А потом я поехал дальше в ночной темноте, раздумывая над привычками пчел. Хлопотливые создания, ненасытные в своих поисках сладкого, залетающие в каждый куст, в каждую трещину… в каждое окно…
Конечно, хлопотливые создания, однако ж не глупые. Они собирают с цветов нектар, чтобы делать мед, но даже пчела не станет собирать нектар, если рядом есть готовый мед.
Глава 30
Франция, куда я вернулся, разительно отличалась от исламской Испании, и я научился не вступать в дискуссии, хотя это и было нелегко. Мы, бретонцы, в общем-то народ достаточно молчаливый, но, тем не менее, как истинные кельты, любим поспорить. Молчаливым быть трудно, но обычно мне это удавалось.
Удручала и поражала меня всеобщая нечистоплотность, а также поразительное чванство и невежество как знати, так и церковников.
Все греческие мыслители, кроме разве Аристотеля, вроде бы и не жили вовсе, — если судить по их влиянию на западный мир. О мусульманских же и еврейских философах и ученых здесь и слыхом не слыхивали, а уж состояние врачебного дела просто устрашало.
За время, проведенное в Испании, я привык к свободному обмену мнениями в кордовских дискуссиях, к неспешным купаньям в горячей воде, к освещенным и замощенным улицам. В Кордове и Толедо, в Севилье и Малаге — повсюду царила мудрость, поэзия, горячее обсуждение новых идей.
Однако и во Франции среди молодых людей обнаружил я возрастающую любознательность, желание слушать и познавать новое.
То там, то здесь в монастырях мыслили, писали, беседовали ученые, такие как Пьер Абеляр. Их было немного, часто они бедствовали, но число их возрастало.

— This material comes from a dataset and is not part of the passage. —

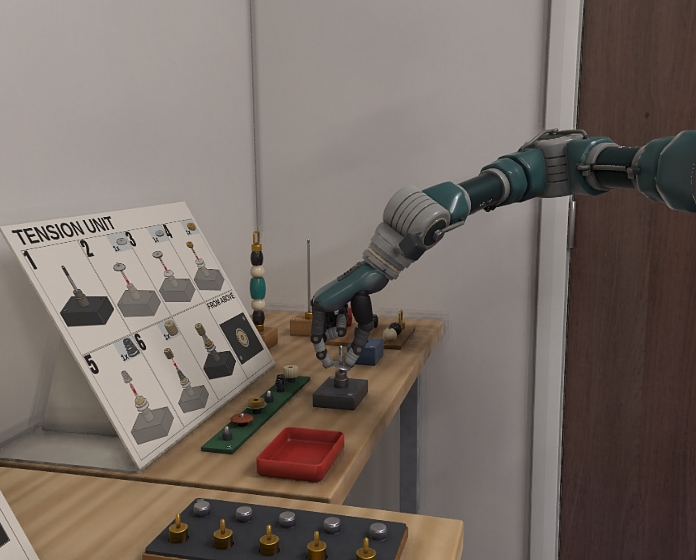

Месяц спустя после расставания в Бретани я наконец-то снова присоединился к каравану.
В то время он находился в Камбре. В Брюгге и Лилле возникли какие-то затруднения, и тамошних ярмарок стали избегать. Здесь же дела шли хорошо, и, вернувшись, я узнал, что весь наш шелк, кроме нескольких штук, продан, а вырученные деньги вложены в покупку фламандских сукон. Мы повернули на юго-восток, к Шалону-на-Марне, и шесть недель спустя прибыли в Сен-Дени, что близ Парижа.

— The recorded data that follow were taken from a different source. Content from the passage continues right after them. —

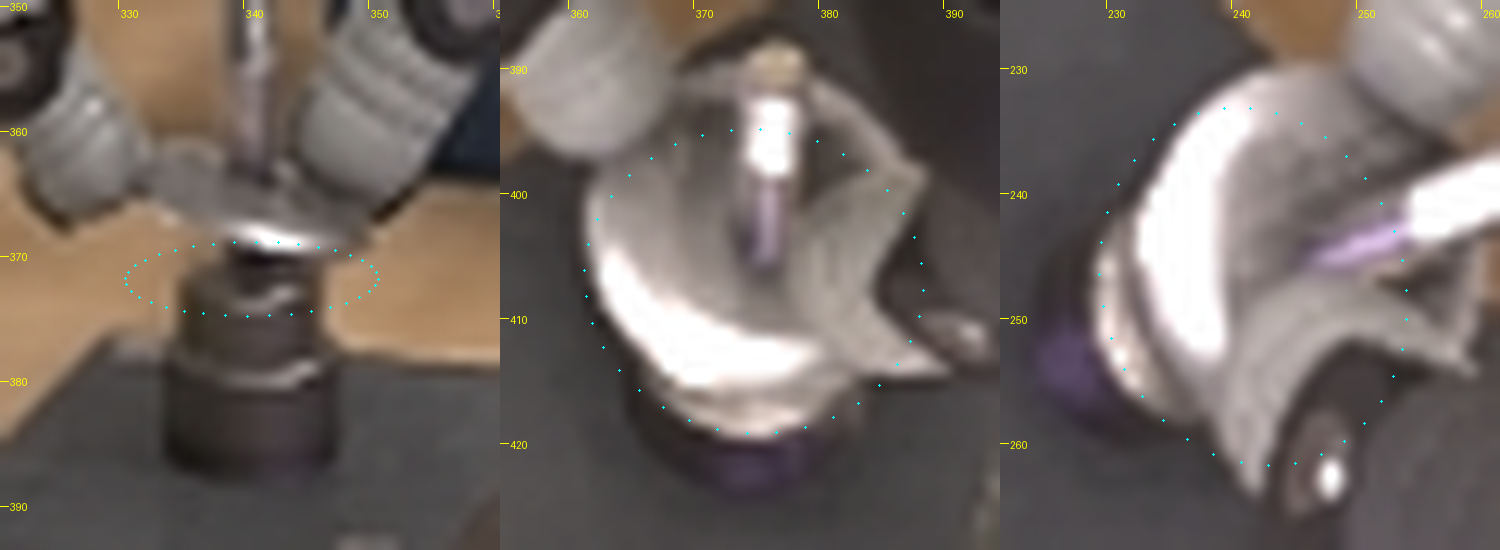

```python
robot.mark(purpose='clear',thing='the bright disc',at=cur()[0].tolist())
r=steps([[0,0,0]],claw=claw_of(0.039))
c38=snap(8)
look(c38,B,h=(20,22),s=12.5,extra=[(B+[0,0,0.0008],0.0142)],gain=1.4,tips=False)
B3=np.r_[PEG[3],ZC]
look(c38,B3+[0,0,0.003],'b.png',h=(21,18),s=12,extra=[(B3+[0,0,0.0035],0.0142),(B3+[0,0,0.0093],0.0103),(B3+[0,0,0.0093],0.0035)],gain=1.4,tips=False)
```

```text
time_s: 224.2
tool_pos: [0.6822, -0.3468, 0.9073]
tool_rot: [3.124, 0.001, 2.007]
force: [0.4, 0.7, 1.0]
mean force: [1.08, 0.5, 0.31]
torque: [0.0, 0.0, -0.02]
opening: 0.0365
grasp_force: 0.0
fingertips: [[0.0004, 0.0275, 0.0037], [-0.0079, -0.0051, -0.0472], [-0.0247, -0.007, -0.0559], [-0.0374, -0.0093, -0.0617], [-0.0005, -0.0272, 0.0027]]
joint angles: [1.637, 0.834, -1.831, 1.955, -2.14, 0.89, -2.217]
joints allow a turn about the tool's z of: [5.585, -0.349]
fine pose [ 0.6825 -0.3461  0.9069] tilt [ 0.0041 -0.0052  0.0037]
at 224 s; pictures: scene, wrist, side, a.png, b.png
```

В Сен-Дени Сафия вдруг сказала:
— Матюрен, здесь мы с тобой расстанемся.
Со времени моего возвращения она была необычно молчалива, и я понял, что у неё есть какие-то свои сложности, которых она мне не поверяла, — а я не допытывался. Еще в Монтобане она получила послание от своих прежних сообщников, и теперь собиралась снова вернуться к старым занятиям.
— Мне будет не хватать тебя.
Она не отводила от меня глаз:
— Ты все ещё хочешь разыскать своего отца?
— Больше всего на свете.
Кажется, её веки слегка вздрогнули, и я понял, что она знает больше, чем решается сказать мне.
— Лучше будет, если ты оставишь мысли о нем.
— Он мертв?
— Нет… Но он для тебя недосягаем. Если ты будешь стоять на своем, то я не поручусь за твою жизнь.
— Для меня другого пути нет.
Она замолчала. Мы беседовали в небольшой роще на берегу Сены. Завтра мы въедем в Париж и там распрощаемся. Мы были хорошими друзьями, восхищались друг другом, уважали друг друга. Она, проницательная и умная женщина, — одна из ячеек сети, опутавшей весь исламский мир, и сетей таких существовало несколько, они служили разным идеалам, разным замыслам и делам, и между ними шла война — невидимая и неслышимая, но тем не менее жестокая и смертельная.
Наконец, она спросила:
— Ты слышал когда-нибудь о Старце Горы?